Split down the median

Common sense versus beautification drive on Delhi's roads

ashishs

Ashish Sharma | April 15, 2010


The writing on the wall
The writing on the wall

There is no escaping streetscaping in the run-up to Commonwealth Games. Drive along major roads across New Delhi and you will find central medians being split, battered and restored with similar slabs of concrete.

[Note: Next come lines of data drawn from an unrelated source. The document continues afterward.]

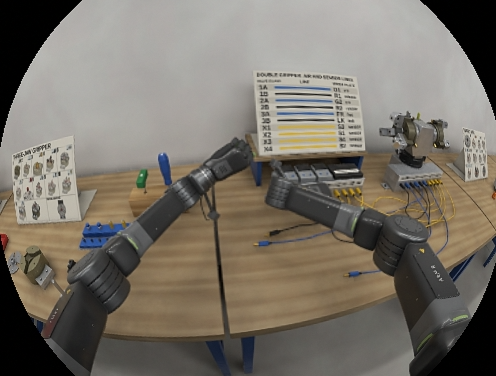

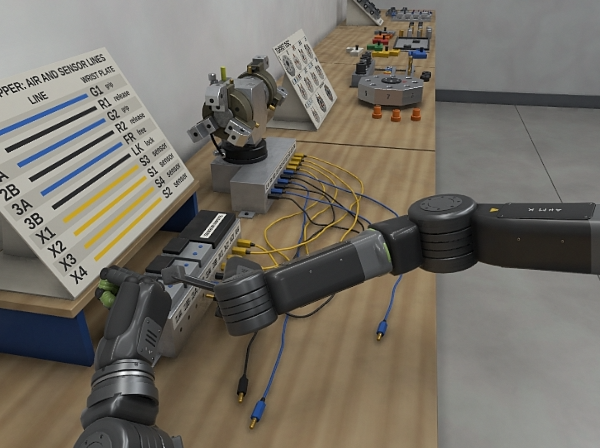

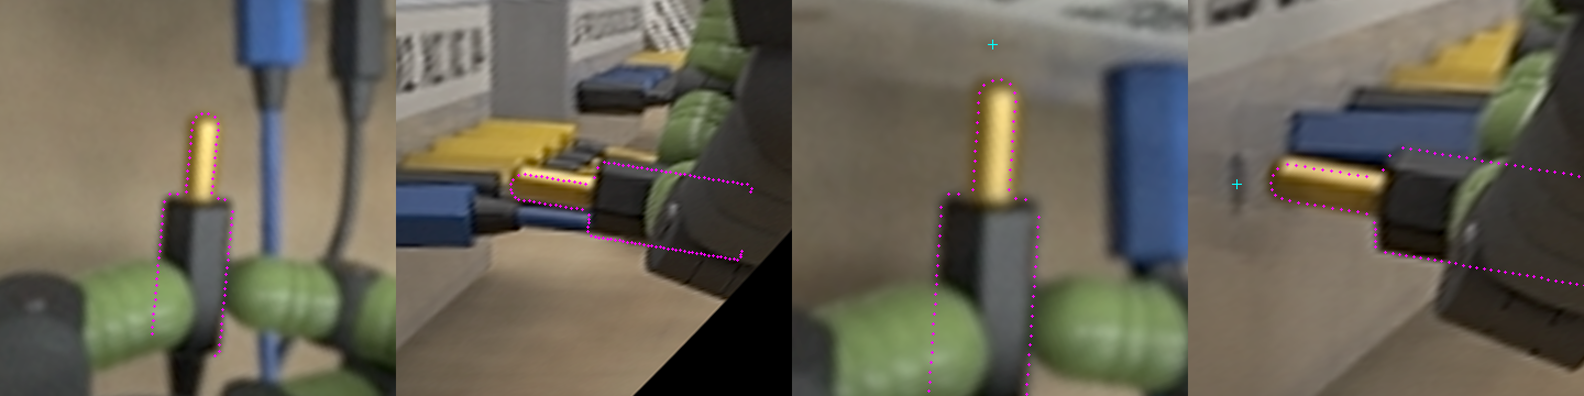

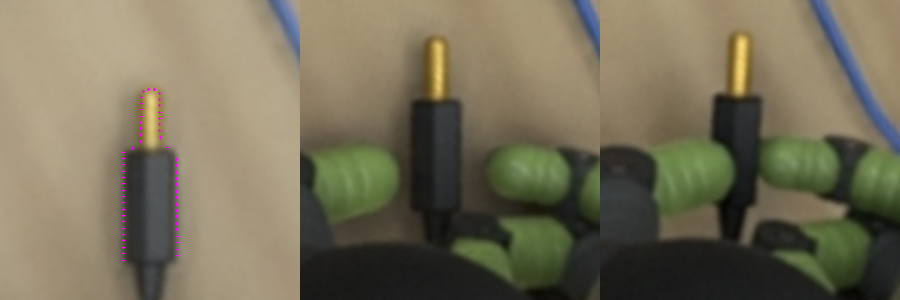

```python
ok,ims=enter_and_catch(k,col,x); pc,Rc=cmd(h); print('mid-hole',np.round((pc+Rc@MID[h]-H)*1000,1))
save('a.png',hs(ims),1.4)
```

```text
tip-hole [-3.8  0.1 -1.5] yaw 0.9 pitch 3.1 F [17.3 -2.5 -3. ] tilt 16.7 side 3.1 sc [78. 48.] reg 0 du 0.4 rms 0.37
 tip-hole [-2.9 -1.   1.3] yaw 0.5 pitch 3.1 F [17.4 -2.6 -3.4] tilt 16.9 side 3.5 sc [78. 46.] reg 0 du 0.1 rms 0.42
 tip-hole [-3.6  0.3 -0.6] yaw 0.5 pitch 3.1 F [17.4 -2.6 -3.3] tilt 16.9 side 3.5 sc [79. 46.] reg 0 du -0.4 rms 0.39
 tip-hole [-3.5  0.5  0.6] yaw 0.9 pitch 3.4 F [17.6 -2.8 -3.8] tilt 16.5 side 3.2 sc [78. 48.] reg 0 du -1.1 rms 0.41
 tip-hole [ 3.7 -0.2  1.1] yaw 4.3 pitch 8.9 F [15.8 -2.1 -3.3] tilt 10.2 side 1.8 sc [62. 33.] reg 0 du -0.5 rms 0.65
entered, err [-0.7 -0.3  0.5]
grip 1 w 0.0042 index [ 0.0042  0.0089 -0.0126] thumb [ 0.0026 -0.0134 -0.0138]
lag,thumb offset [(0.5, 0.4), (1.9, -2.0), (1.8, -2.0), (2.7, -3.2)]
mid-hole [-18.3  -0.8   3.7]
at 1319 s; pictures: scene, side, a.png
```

Even as you struggle to dodge the discarded slabs that threaten to stray ever closer to the centre of the roads, though, take heart. The New Delhi Municipal Corporation (NDMC) has promised to complete “streetscaping and beautification” by August. Of the Rs 1,931.14 crore expenditure estimated in its budget for 2010-11, the share of “roads, public works and projects” has been pegged at Rs 425.49 crore, even as it is not clear just how much is being spent on the roads alone. In the case of the Municipal Corporation of Delhi (MCD), the figures are clearer if less ostentatious, as the Delhi Government last month sanctioned Rs 21.95 crore exclusively for streetscaping of roads around the Commonwealth Games venues. It stands to reason that the MCD should complete the job, exhaust the budget that is, if nothing else, before the Commonwealth Games as well.

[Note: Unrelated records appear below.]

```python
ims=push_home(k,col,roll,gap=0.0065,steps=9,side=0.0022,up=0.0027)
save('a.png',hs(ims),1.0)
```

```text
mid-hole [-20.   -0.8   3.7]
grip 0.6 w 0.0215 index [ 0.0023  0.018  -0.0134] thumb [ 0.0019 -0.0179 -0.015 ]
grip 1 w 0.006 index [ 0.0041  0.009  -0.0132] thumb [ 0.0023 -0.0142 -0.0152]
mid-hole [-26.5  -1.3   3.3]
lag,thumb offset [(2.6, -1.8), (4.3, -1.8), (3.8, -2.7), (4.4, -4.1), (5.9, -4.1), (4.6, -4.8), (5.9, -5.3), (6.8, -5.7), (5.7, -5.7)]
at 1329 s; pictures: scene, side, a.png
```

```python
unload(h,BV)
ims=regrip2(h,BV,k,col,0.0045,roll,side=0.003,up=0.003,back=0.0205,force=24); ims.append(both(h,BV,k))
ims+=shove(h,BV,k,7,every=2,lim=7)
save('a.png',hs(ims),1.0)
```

What does not stand to reason, though, to say little of the desirability of rational use of scarce resources or, heaven forbid, aesthetics, is the government's idea of streetscaping and beautification. In a city being systematically scarred by the ugliest of concrete pillars along the metro's expanding routes, unattractive central medians can barely cause offence. But the absurd soon turns to the unpardonable when you look at the look-alike replacements. Even in rare cases where the newer slabs are a bit taller, or thicker, or redder, just how beautiful would they make the central median?

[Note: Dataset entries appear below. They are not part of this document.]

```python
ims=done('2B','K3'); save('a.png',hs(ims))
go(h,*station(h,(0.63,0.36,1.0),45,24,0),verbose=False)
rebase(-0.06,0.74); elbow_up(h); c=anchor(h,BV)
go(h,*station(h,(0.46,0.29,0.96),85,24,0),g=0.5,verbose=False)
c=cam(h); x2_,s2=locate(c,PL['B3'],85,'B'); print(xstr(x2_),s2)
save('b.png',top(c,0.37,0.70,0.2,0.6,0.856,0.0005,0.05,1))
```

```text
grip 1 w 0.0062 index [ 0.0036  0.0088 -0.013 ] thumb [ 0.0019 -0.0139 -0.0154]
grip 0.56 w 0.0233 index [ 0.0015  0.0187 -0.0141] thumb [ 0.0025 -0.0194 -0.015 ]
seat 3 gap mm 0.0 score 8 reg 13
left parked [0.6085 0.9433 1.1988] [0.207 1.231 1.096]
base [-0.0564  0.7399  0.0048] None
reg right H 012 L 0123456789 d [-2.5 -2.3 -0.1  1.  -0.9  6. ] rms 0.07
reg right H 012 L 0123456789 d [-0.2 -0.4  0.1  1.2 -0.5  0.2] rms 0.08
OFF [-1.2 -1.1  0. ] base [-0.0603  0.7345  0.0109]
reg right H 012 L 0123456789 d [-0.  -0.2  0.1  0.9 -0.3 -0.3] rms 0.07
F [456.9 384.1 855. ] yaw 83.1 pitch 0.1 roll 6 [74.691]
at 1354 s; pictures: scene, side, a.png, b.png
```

Doubtful as the case for this so-called beautification drive may be, it is clogging roads, holding up traffic, wasting precious time and fuel and causing heartburn among lakhs of drivers and pedestrians across the city.

To be sure, the issue is not confined to Delhi or Commonwealth Games or central medians alone. Holloway Road in north London was dug up 500 times within a year by April 2009 due to roadworks. Similarly, controversy raged over aesthetics versus safety in New York six years ago when one person died due to the barriers installed at the Park Avenue medians by the authorities that strived to replicate a touch of Paris. Streetscaping in Chicago has also led to raging debates in the past. Delhi has, then, caught up with the West.

It took one enterprisingly enraged resident to encapsulate the increasing resentment among Delhiites, in a telltale graffiti at Safdarjung flyover. Take a look at the accompanying picture. "Sometimes," it reads, "I hope the games are a disaster."